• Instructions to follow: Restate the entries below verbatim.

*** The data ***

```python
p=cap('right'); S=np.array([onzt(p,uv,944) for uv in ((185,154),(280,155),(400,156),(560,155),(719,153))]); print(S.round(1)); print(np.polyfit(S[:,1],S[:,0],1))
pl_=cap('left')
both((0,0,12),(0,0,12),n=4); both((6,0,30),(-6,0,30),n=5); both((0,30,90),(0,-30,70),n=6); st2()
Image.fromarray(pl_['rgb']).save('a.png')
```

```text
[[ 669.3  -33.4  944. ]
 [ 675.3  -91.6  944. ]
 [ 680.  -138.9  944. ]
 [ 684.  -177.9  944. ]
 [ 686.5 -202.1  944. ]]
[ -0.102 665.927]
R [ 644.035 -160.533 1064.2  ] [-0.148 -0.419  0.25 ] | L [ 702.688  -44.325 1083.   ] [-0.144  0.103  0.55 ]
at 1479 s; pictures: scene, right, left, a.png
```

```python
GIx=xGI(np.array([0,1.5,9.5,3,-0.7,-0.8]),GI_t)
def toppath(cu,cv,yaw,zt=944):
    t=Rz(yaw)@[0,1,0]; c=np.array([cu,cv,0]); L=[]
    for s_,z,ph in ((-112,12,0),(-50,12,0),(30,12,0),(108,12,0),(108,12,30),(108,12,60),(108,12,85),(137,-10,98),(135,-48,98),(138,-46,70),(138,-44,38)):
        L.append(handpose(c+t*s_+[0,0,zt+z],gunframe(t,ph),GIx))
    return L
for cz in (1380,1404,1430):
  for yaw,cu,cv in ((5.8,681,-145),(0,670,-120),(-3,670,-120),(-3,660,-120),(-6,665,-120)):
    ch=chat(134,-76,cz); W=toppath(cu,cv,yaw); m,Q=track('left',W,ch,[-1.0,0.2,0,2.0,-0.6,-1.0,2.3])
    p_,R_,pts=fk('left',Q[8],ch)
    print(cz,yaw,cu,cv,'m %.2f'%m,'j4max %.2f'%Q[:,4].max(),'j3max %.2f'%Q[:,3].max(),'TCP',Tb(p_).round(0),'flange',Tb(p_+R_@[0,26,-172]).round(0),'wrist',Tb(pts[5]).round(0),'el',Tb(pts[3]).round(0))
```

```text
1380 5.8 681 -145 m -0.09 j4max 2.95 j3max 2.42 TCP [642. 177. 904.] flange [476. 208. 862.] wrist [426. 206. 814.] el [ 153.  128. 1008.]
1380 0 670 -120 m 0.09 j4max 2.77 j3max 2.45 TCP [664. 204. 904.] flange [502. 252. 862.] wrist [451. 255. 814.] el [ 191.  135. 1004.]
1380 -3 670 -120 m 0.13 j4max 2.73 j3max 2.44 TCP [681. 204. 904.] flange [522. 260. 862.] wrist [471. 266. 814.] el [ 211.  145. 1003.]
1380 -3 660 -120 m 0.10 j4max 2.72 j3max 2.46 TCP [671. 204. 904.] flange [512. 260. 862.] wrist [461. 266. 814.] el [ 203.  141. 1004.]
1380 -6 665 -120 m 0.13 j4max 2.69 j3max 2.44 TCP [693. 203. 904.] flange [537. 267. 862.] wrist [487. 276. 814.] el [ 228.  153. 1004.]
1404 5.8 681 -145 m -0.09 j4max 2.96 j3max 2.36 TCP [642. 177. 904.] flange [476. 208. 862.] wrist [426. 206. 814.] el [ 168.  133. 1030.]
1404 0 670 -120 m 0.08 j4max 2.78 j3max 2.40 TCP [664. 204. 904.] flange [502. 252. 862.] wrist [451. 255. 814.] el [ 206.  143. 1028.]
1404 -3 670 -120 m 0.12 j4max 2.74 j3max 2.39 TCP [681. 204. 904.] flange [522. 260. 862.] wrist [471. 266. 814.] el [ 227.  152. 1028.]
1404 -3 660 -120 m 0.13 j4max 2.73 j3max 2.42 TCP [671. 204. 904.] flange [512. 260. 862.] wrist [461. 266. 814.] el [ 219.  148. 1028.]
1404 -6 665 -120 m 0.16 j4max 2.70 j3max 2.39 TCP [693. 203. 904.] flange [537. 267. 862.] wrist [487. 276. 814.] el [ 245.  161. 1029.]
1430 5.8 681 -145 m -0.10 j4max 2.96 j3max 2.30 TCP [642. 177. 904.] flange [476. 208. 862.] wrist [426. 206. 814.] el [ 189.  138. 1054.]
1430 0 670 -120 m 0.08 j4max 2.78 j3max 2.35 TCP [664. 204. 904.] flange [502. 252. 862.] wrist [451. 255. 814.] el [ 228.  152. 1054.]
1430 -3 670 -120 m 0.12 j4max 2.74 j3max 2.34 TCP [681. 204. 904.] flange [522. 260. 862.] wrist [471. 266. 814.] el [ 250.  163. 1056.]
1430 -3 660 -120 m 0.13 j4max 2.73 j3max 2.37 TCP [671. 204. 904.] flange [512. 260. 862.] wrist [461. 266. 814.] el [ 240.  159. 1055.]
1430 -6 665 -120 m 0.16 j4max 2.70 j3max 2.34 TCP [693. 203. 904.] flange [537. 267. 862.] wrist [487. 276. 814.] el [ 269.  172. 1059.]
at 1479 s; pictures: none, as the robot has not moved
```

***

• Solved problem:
```python
p=cap('right'); S=np.array([onzt(p,uv,944) for uv in ((185,154),(280,155),(400,156),(560,155),(719,153))]); print(S.round(1)); print(np.polyfit(S[:,1],S[:,0],1))
pl_=cap('left')
both((0,0,12),(0,0,12),n=4); both((6,0,30),(-6,0,30),n=5); both((0,30,90),(0,-30,70),n=6); st2()
Image.fromarray(pl_['rgb']).save('a.png')
```

```text
[[ 669.3  -33.4  944. ]
 [ 675.3  -91.6  944. ]
 [ 680.  -138.9  944. ]
 [ 684.  -177.9  944. ]
 [ 686.5 -202.1  944. ]]
[ -0.102 665.927]
R [ 644.035 -160.533 1064.2  ] [-0.148 -0.419  0.25 ] | L [ 702.688  -44.325 1083.   ] [-0.144  0.103  0.55 ]
at 1479 s; pictures: scene, right, left, a.png
```

```python
GIx=xGI(np.array([0,1.5,9.5,3,-0.7,-0.8]),GI_t)
def toppath(cu,cv,yaw,zt=944):
    t=Rz(yaw)@[0,1,0]; c=np.array([cu,cv,0]); L=[]
    for s_,z,ph in ((-112,12,0),(-50,12,0),(30,12,0),(108,12,0),(108,12,30),(108,12,60),(108,12,85),(137,-10,98),(135,-48,98),(138,-46,70),(138,-44,38)):
        L.append(handpose(c+t*s_+[0,0,zt+z],gunframe(t,ph),GIx))
    return L
for cz in (1380,1404,1430):
  for yaw,cu,cv in ((5.8,681,-145),(0,670,-120),(-3,670,-120),(-3,660,-120),(-6,665,-120)):
    ch=chat(134,-76,cz); W=toppath(cu,cv,yaw); m,Q=track('left',W,ch,[-1.0,0.2,0,2.0,-0.6,-1.0,2.3])
    p_,R_,pts=fk('left',Q[8],ch)
    print(cz,yaw,cu,cv,'m %.2f'%m,'j4max %.2f'%Q[:,4].max(),'j3max %.2f'%Q[:,3].max(),'TCP',Tb(p_).round(0),'flange',Tb(p_+R_@[0,26,-172]).round(0),'wrist',Tb(pts[5]).round(0),'el',Tb(pts[3]).round(0))
```

```text
1380 5.8 681 -145 m -0.09 j4max 2.95 j3max 2.42 TCP [642. 177. 904.] flange [476. 208. 862.] wrist [426. 206. 814.] el [ 153.  128. 1008.]
1380 0 670 -120 m 0.09 j4max 2.77 j3max 2.45 TCP [664. 204. 904.] flange [502. 252. 862.] wrist [451. 255. 814.] el [ 191.  135. 1004.]
1380 -3 670 -120 m 0.13 j4max 2.73 j3max 2.44 TCP [681. 204. 904.] flange [522. 260. 862.] wrist [471. 266. 814.] el [ 211.  145. 1003.]
1380 -3 660 -120 m 0.10 j4max 2.72 j3max 2.46 TCP [671. 204. 904.] flange [512. 260. 862.] wrist [461. 266. 814.] el [ 203.  141. 1004.]
1380 -6 665 -120 m 0.13 j4max 2.69 j3max 2.44 TCP [693. 203. 904.] flange [537. 267. 862.] wrist [487. 276. 814.] el [ 228.  153. 1004.]
1404 5.8 681 -145 m -0.09 j4max 2.96 j3max 2.36 TCP [642. 177. 904.] flange [476. 208. 862.] wrist [426. 206. 814.] el [ 168.  133. 1030.]
1404 0 670 -120 m 0.08 j4max 2.78 j3max 2.40 TCP [664. 204. 904.] flange [502. 252. 862.] wrist [451. 255. 814.] el [ 206.  143. 1028.]
1404 -3 670 -120 m 0.12 j4max 2.74 j3max 2.39 TCP [681. 204. 904.] flange [522. 260. 862.] wrist [471. 266. 814.] el [ 227.  152. 1028.]
1404 -3 660 -120 m 0.13 j4max 2.73 j3max 2.42 TCP [671. 204. 904.] flange [512. 260. 862.] wrist [461. 266. 814.] el [ 219.  148. 1028.]
1404 -6 665 -120 m 0.16 j4max 2.70 j3max 2.39 TCP [693. 203. 904.] flange [537. 267. 862.] wrist [487. 276. 814.] el [ 245.  161. 1029.]
1430 5.8 681 -145 m -0.10 j4max 2.96 j3max 2.30 TCP [642. 177. 904.] flange [476. 208. 862.] wrist [426. 206. 814.] el [ 189.  138. 1054.]
1430 0 670 -120 m 0.08 j4max 2.78 j3max 2.35 TCP [664. 204. 904.] flange [502. 252. 862.] wrist [451. 255. 814.] el [ 228.  152. 1054.]
1430 -3 670 -120 m 0.12 j4max 2.74 j3max 2.34 TCP [681. 204. 904.] flange [522. 260. 862.] wrist [471. 266. 814.] el [ 250.  163. 1056.]
1430 -3 660 -120 m 0.13 j4max 2.73 j3max 2.37 TCP [671. 204. 904.] flange [512. 260. 862.] wrist [461. 266. 814.] el [ 240.  159. 1055.]
1430 -6 665 -120 m 0.16 j4max 2.70 j3max 2.34 TCP [693. 203. 904.] flange [537. 267. 862.] wrist [487. 276. 814.] el [ 269.  172. 1059.]
at 1479 s; pictures: none, as the robot has not moved
```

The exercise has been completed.